Actually the movie is a bit vague about what happens if you don’t carry on taking the pills, to be honest. The choices seem to be... take the pills and become a raving, blood hungry vampire on a murderous rampage or, don’t take the pills and become a raving, blood hungry, animalistic creature on a murderous rampage. I’m not sure what the obvious choice to these two options would be, to be honest with you, but then again, that’s why I’m not a brainy scientist. Plus, I didn’t invent vampire pills either... I mentioned this movie has vampire pills, right?

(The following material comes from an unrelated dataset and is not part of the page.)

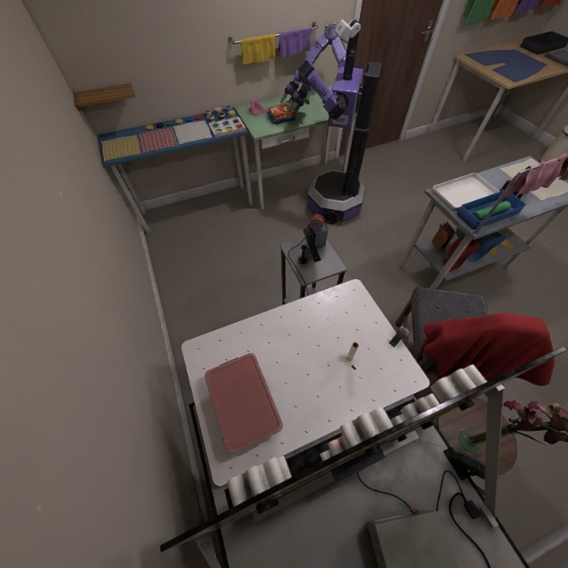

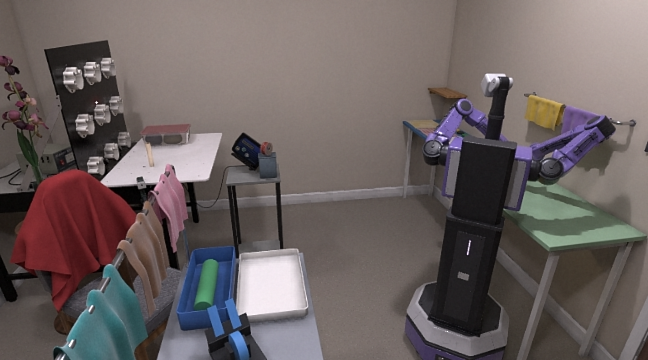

Oh yeah, and about that vampire make up. It’s terrible. Less like the normal kind of creature one associates with the “sophisiticated vampire” as portrayed on TV and in film. This is more like a man beast with big old ‘eyebrows of doom’ which make him look like an agitated Lou Ferringo on a bad make-up day. I actually found it quite a shame when the excellent John Beal had to go around like this. He’s almost unrecognisable as the original actor and... well... let’s just say that this is one of those B-movies where the monster make-up tends to let it down quite a bit.

Also... “note to movie makers”. If you’re going to cut to a close up of a dead girl showing the wounds in her neck where she got “vamped up”, be sure you don’t take it so close that you can see her pulse still beating in her throat. Possibly should have just cut to a still photo for this moment, methinks.

Okay, so before I leave you I’ll just point out one more great thing about this movie because, although it is a little laughable in a lot of places, it’s also quite a little gem in some ways.

One of those ways is Gerald Fried’s amazing score. Lots of brooding and then pounding “ostinato of impending death” kind of moments which really works well and takes the edge off of those moments when it maybe gets too unintentionally funny for the audience to be able to suspend disbelief for the required amount of time. It’s not bad as a standalone listen either and if you can get hold of the limited edition double CD put out from Film Score Monthly years ago, which includes this score and three other Fried scores from this era and genre (The Cabinet Of Caligari, I Bury The Living and The Return Of Dracula) then you may be in for a pleasant surprise if you’ve not sampled this composer before. Definintely one of my better blind buys at the time.

And that’s really all I’ve got to say on this one. If you can get past the bad monster make up then this movie is a must have for fans of 50s B-movie sci-fi horror. If that’s not your thing then maybe give this one a wide berth but I suspect a lot of my readers here might be up for this one. The film is on a USA Region 1 Midnite Movies edition disc double billed with The Return Of Dracula (reviewed here) and if these kinds of movies are your thing, then this edition is definitely worth picking up. Right, who’s necks?